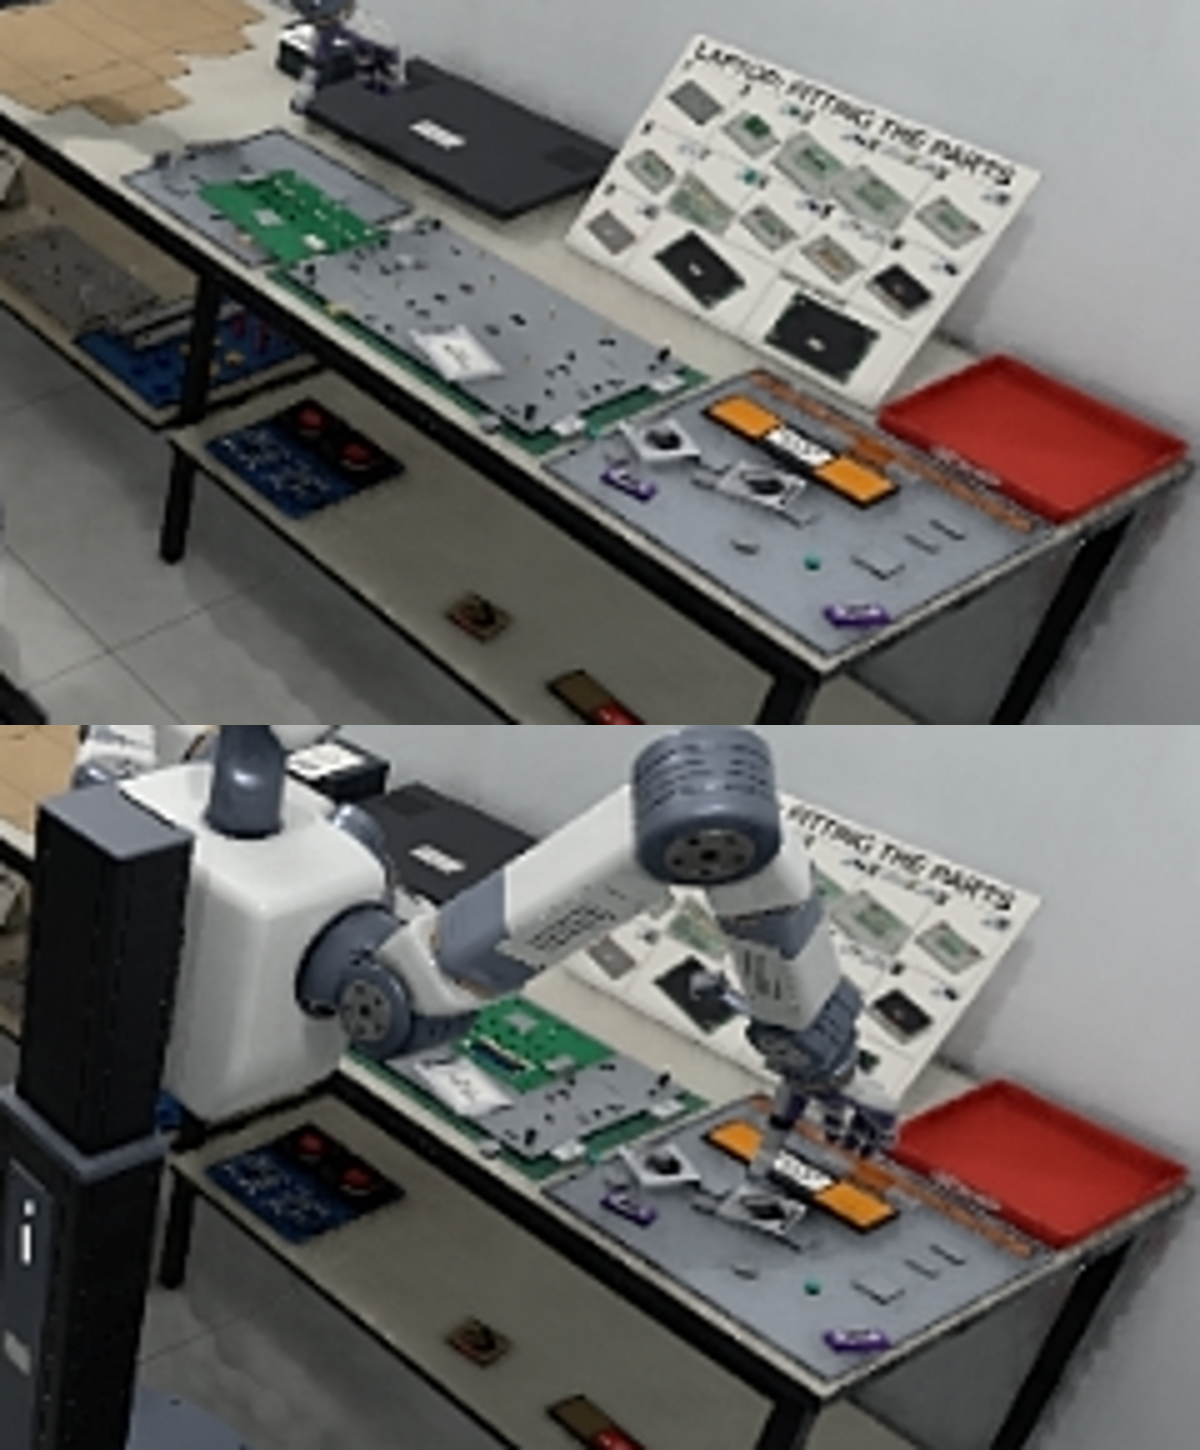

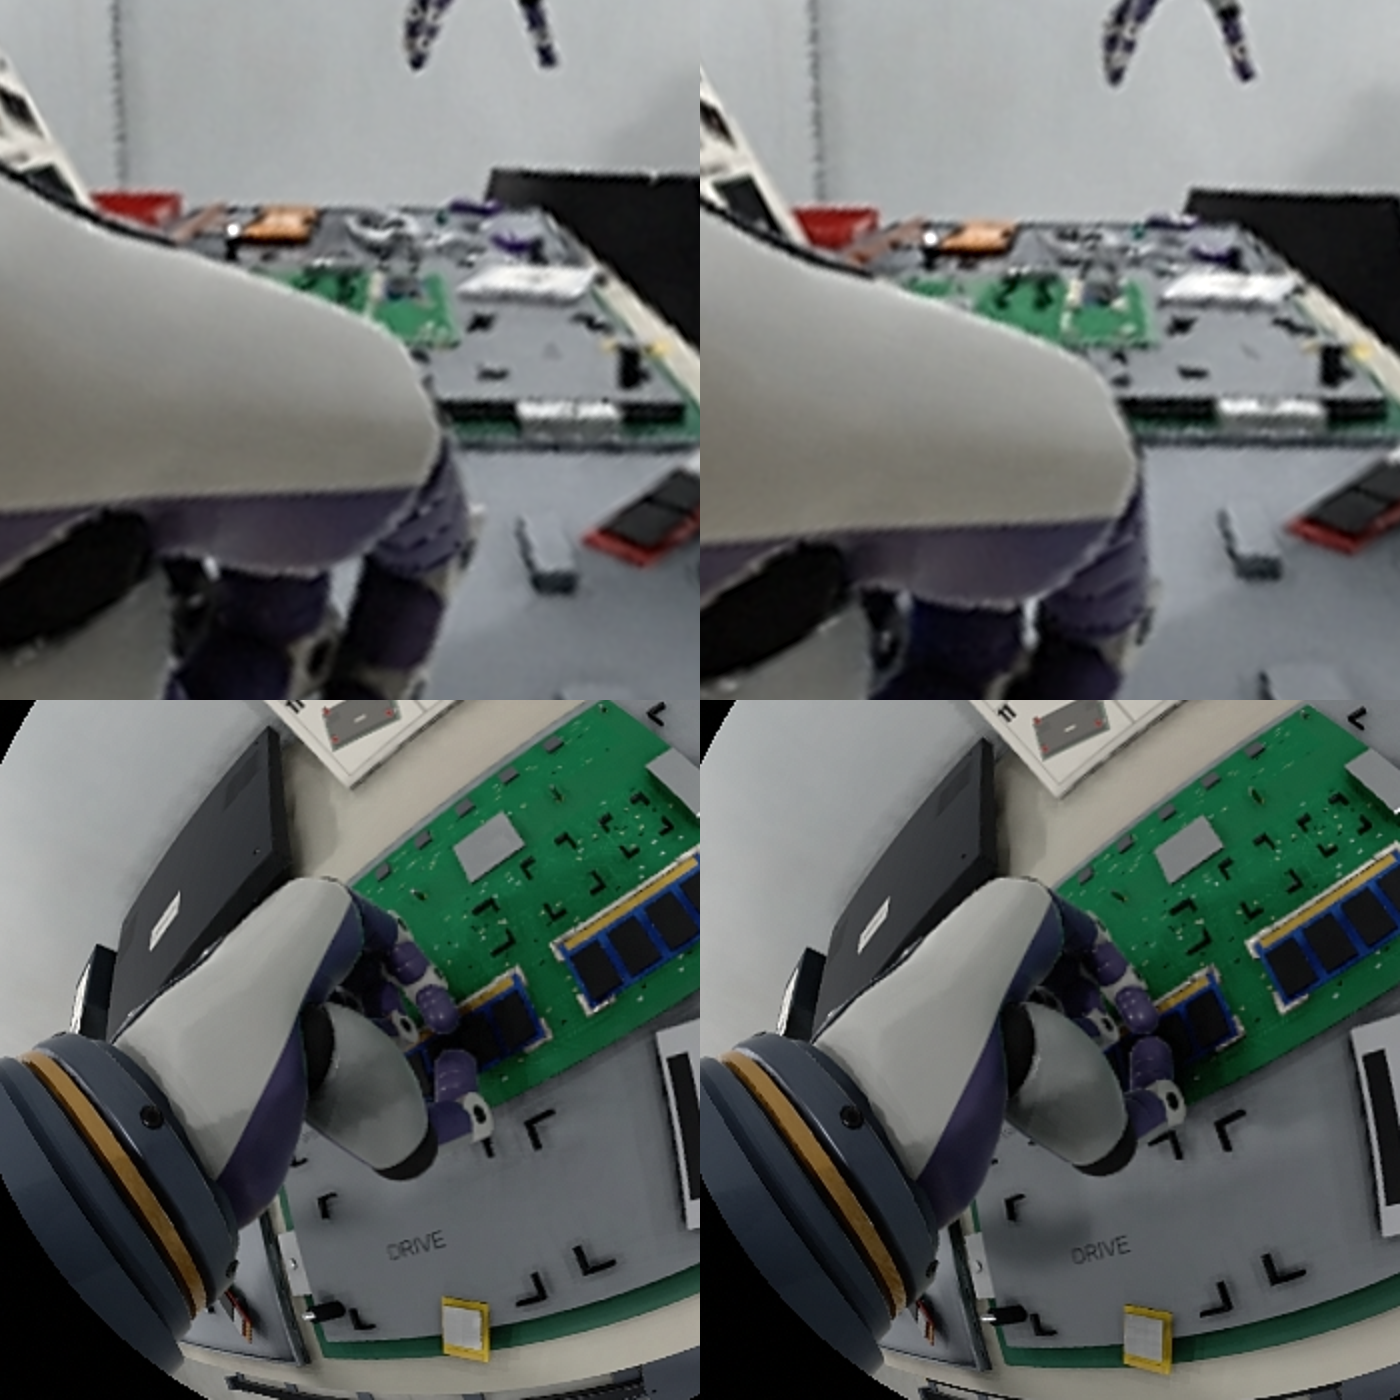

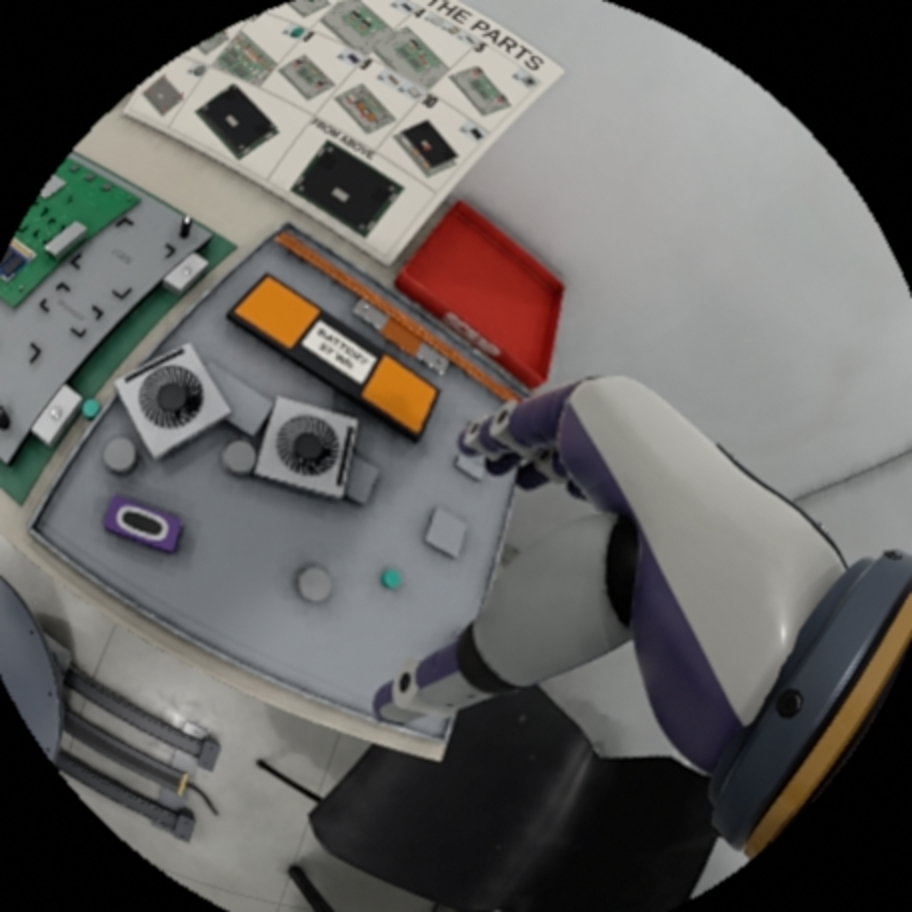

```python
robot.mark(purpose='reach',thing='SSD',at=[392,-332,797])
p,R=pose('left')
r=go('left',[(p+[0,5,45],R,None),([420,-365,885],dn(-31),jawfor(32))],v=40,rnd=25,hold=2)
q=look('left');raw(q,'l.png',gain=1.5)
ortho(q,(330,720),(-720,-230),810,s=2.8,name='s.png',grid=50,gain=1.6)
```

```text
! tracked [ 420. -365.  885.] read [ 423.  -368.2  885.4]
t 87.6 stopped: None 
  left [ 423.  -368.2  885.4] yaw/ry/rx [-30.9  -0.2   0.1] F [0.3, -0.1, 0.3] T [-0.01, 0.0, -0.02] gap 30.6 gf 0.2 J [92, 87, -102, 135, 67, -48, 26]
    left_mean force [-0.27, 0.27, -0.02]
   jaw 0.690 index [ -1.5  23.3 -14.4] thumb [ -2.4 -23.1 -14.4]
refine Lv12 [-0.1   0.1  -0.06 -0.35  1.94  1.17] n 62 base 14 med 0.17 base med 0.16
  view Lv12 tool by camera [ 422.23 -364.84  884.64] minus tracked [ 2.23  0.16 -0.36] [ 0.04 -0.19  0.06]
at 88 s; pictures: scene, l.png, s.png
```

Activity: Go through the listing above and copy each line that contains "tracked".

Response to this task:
! tracked [ 420. -365.  885.] read [ 423.  -368.2  885.4]
  view Lv12 tool by camera [ 422.23 -364.84  884.64] minus tracked [ 2.23  0.16 -0.36] [ 0.04 -0.19  0.06]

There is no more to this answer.